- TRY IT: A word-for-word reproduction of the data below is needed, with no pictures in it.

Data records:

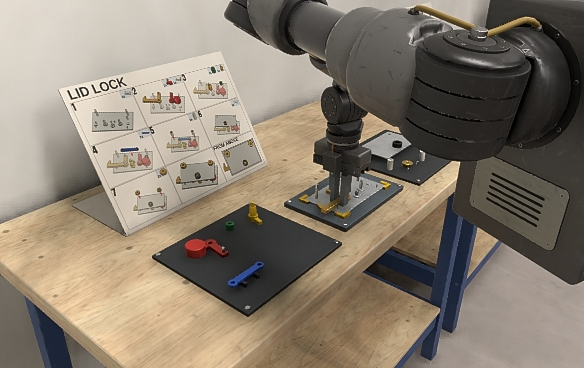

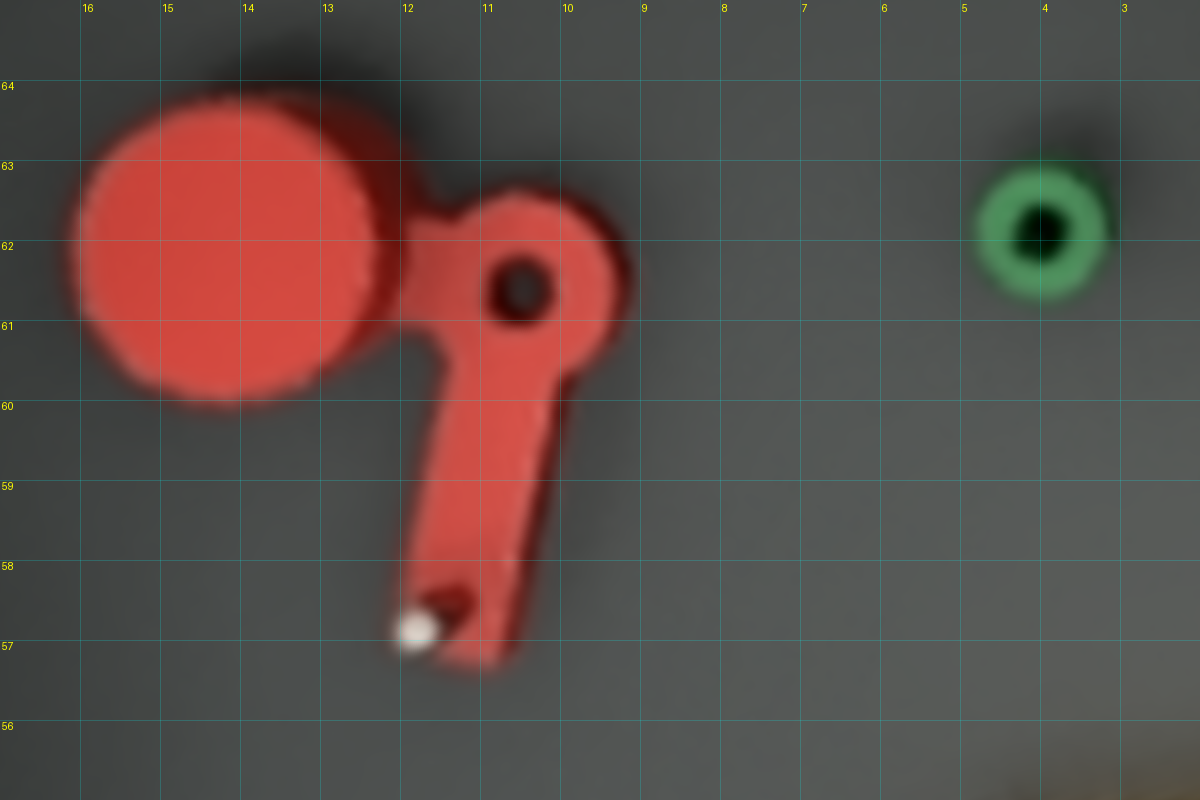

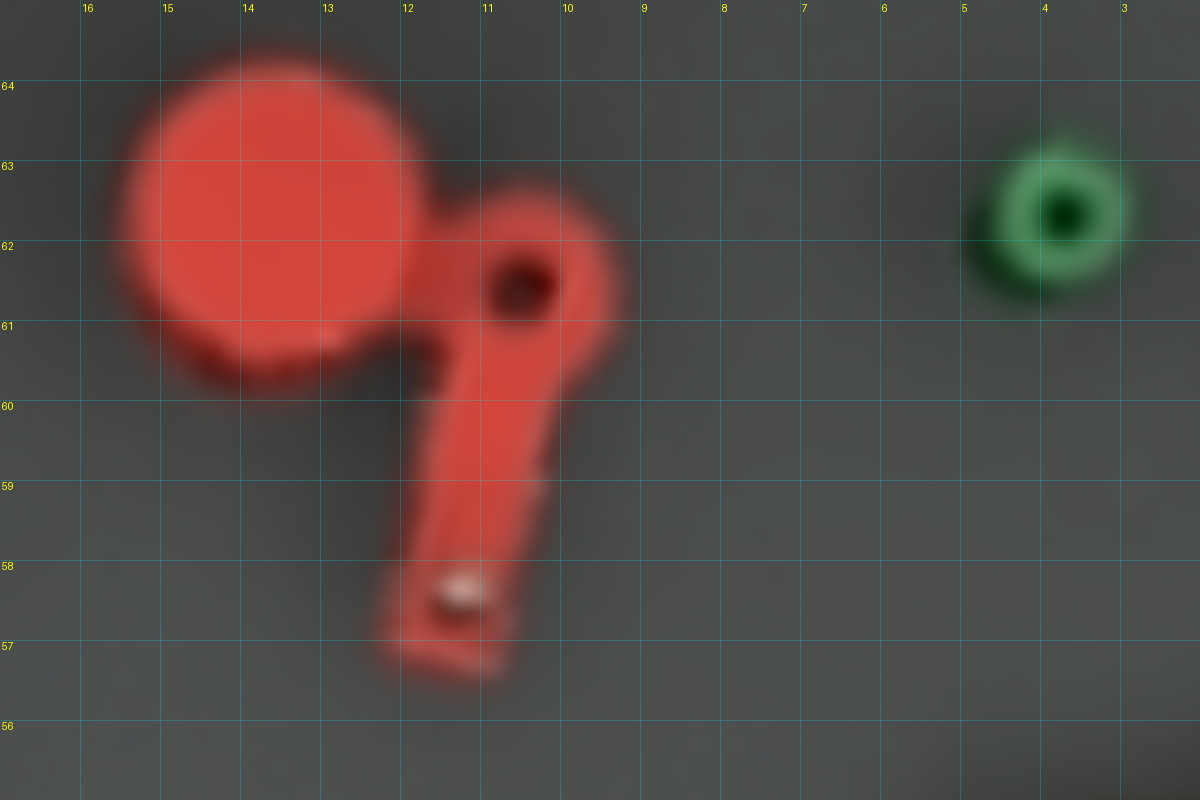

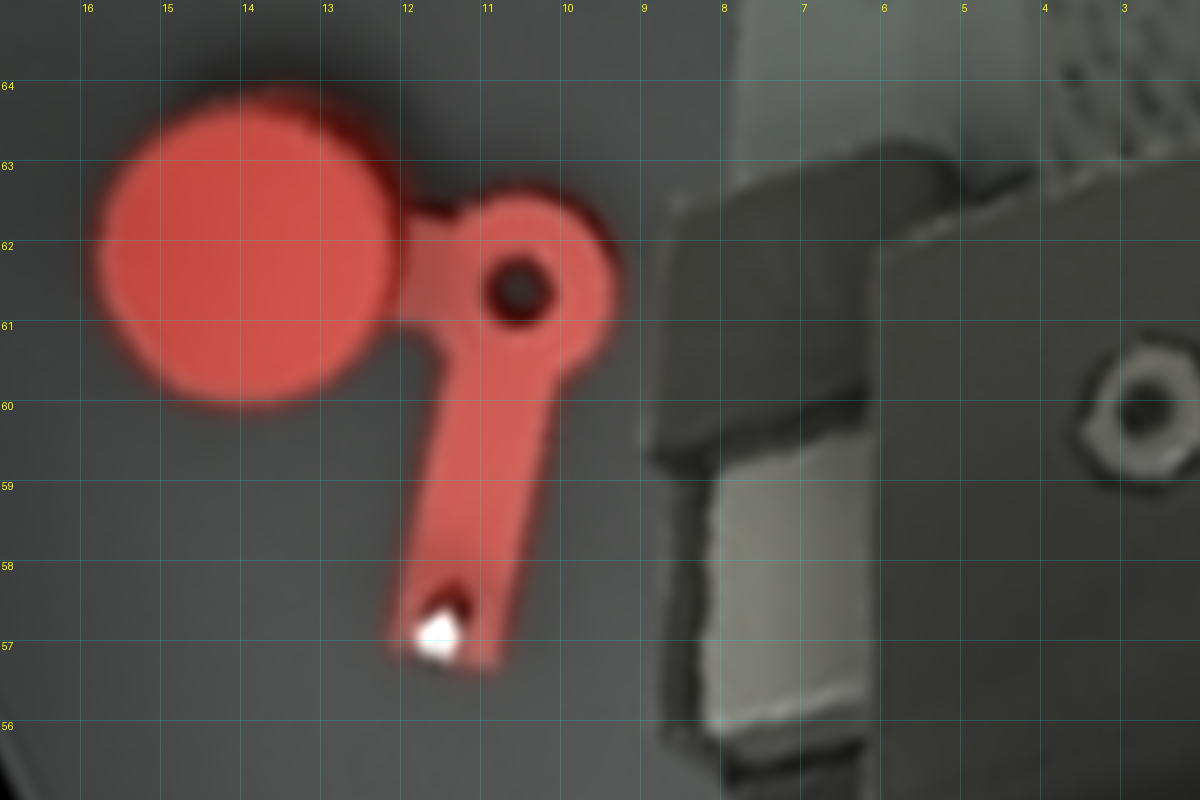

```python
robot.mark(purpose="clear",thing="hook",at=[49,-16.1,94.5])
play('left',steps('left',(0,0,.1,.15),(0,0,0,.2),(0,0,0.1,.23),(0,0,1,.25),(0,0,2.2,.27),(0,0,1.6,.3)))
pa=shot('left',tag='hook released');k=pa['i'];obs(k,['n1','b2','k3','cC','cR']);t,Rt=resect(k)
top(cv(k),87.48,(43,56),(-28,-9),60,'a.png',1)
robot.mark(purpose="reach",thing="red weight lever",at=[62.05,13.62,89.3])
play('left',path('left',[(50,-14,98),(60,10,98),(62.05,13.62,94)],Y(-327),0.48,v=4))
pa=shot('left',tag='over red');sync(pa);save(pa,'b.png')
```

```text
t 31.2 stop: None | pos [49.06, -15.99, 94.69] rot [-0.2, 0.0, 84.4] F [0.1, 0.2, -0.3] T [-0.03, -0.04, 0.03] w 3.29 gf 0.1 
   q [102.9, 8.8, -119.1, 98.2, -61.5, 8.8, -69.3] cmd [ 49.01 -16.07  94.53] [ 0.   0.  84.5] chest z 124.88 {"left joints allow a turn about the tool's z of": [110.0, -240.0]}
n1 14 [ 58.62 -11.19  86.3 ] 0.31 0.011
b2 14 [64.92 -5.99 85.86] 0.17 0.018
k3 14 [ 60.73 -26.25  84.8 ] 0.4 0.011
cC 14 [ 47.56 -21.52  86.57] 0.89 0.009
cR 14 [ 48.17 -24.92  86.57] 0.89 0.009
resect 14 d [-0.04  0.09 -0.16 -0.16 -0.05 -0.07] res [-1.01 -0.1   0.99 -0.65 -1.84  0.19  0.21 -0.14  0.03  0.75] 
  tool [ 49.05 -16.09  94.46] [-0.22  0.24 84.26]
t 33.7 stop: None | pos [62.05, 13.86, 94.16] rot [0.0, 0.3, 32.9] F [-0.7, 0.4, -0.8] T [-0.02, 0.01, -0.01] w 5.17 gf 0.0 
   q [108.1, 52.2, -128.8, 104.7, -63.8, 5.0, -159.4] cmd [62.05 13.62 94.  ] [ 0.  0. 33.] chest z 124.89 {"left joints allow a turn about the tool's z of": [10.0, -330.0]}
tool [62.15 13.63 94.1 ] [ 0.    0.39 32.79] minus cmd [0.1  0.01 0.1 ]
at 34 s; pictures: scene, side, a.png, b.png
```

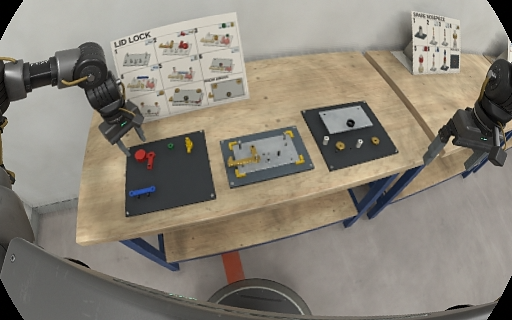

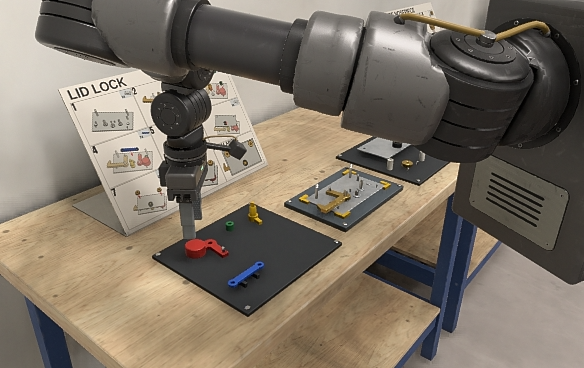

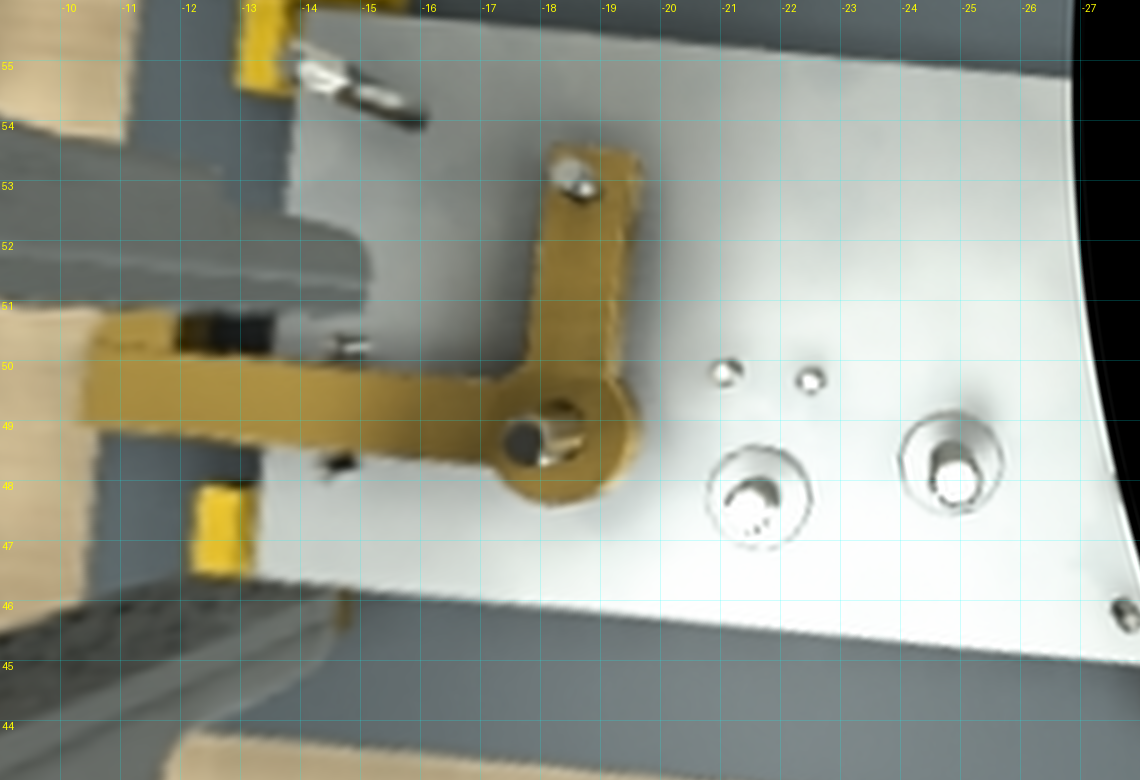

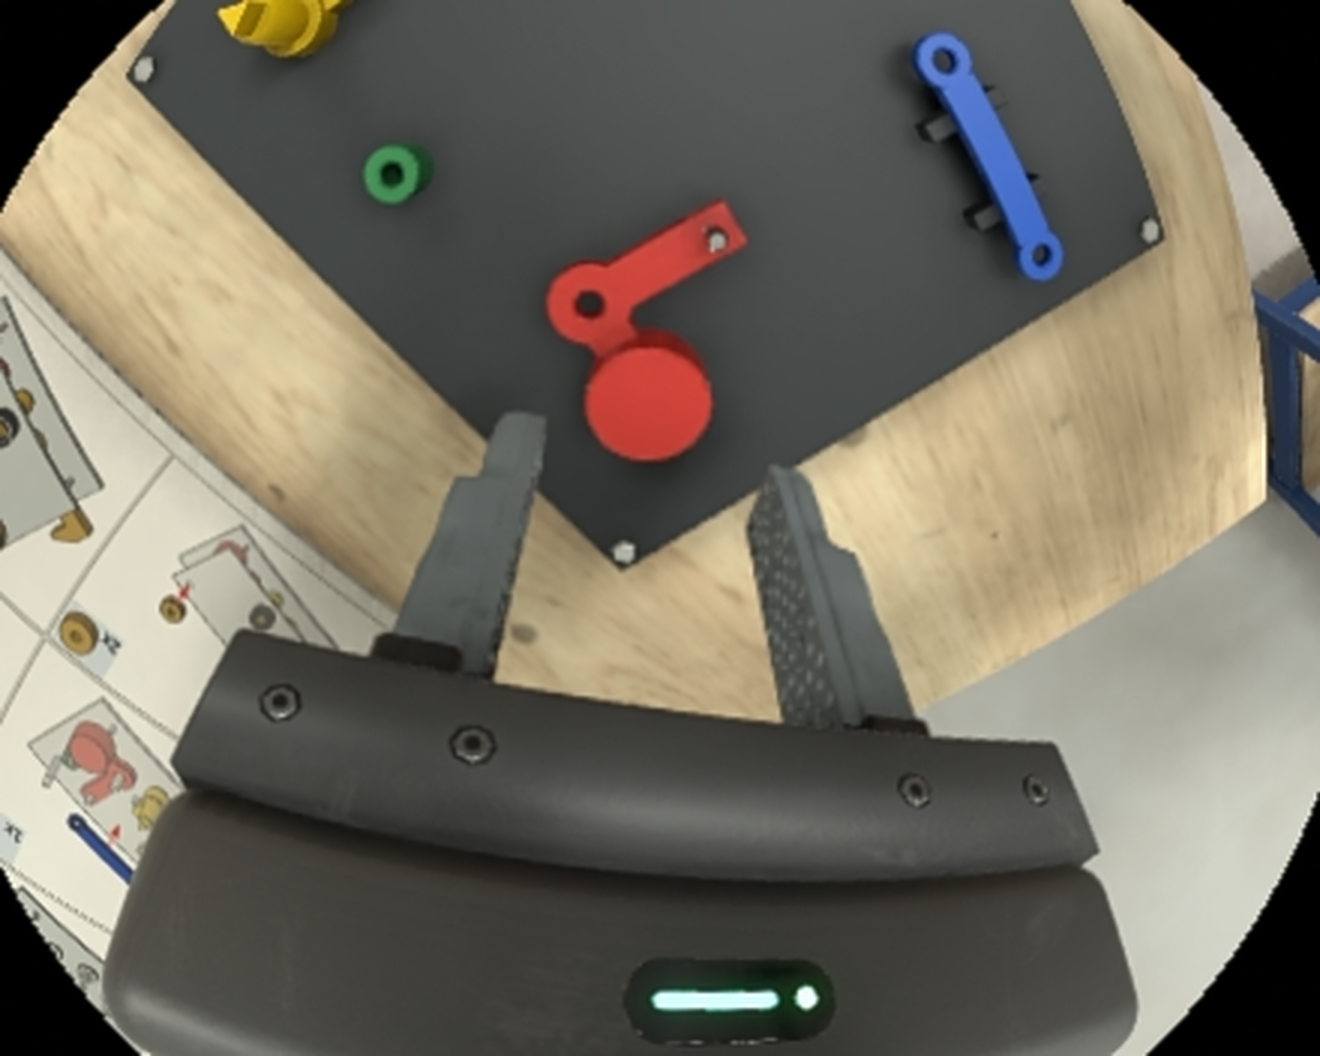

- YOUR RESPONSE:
```python
robot.mark(purpose="clear",thing="hook",at=[49,-16.1,94.5])
play('left',steps('left',(0,0,.1,.15),(0,0,0,.2),(0,0,0.1,.23),(0,0,1,.25),(0,0,2.2,.27),(0,0,1.6,.3)))
pa=shot('left',tag='hook released');k=pa['i'];obs(k,['n1','b2','k3','cC','cR']);t,Rt=resect(k)
top(cv(k),87.48,(43,56),(-28,-9),60,'a.png',1)
robot.mark(purpose="reach",thing="red weight lever",at=[62.05,13.62,89.3])
play('left',path('left',[(50,-14,98),(60,10,98),(62.05,13.62,94)],Y(-327),0.48,v=4))
pa=shot('left',tag='over red');sync(pa);save(pa,'b.png')
```

```text
t 31.2 stop: None | pos [49.06, -15.99, 94.69] rot [-0.2, 0.0, 84.4] F [0.1, 0.2, -0.3] T [-0.03, -0.04, 0.03] w 3.29 gf 0.1 
   q [102.9, 8.8, -119.1, 98.2, -61.5, 8.8, -69.3] cmd [ 49.01 -16.07  94.53] [ 0.   0.  84.5] chest z 124.88 {"left joints allow a turn about the tool's z of": [110.0, -240.0]}
n1 14 [ 58.62 -11.19  86.3 ] 0.31 0.011
b2 14 [64.92 -5.99 85.86] 0.17 0.018
k3 14 [ 60.73 -26.25  84.8 ] 0.4 0.011
cC 14 [ 47.56 -21.52  86.57] 0.89 0.009
cR 14 [ 48.17 -24.92  86.57] 0.89 0.009
resect 14 d [-0.04  0.09 -0.16 -0.16 -0.05 -0.07] res [-1.01 -0.1   0.99 -0.65 -1.84  0.19  0.21 -0.14  0.03  0.75] 
  tool [ 49.05 -16.09  94.46] [-0.22  0.24 84.26]
t 33.7 stop: None | pos [62.05, 13.86, 94.16] rot [0.0, 0.3, 32.9] F [-0.7, 0.4, -0.8] T [-0.02, 0.01, -0.01] w 5.17 gf 0.0 
   q [108.1, 52.2, -128.8, 104.7, -63.8, 5.0, -159.4] cmd [62.05 13.62 94.  ] [ 0.  0. 33.] chest z 124.89 {"left joints allow a turn about the tool's z of": [10.0, -330.0]}
tool [62.15 13.63 94.1 ] [ 0.    0.39 32.79] minus cmd [0.1  0.01 0.1 ]
at 34 s; pictures: scene, side, a.png, b.png
```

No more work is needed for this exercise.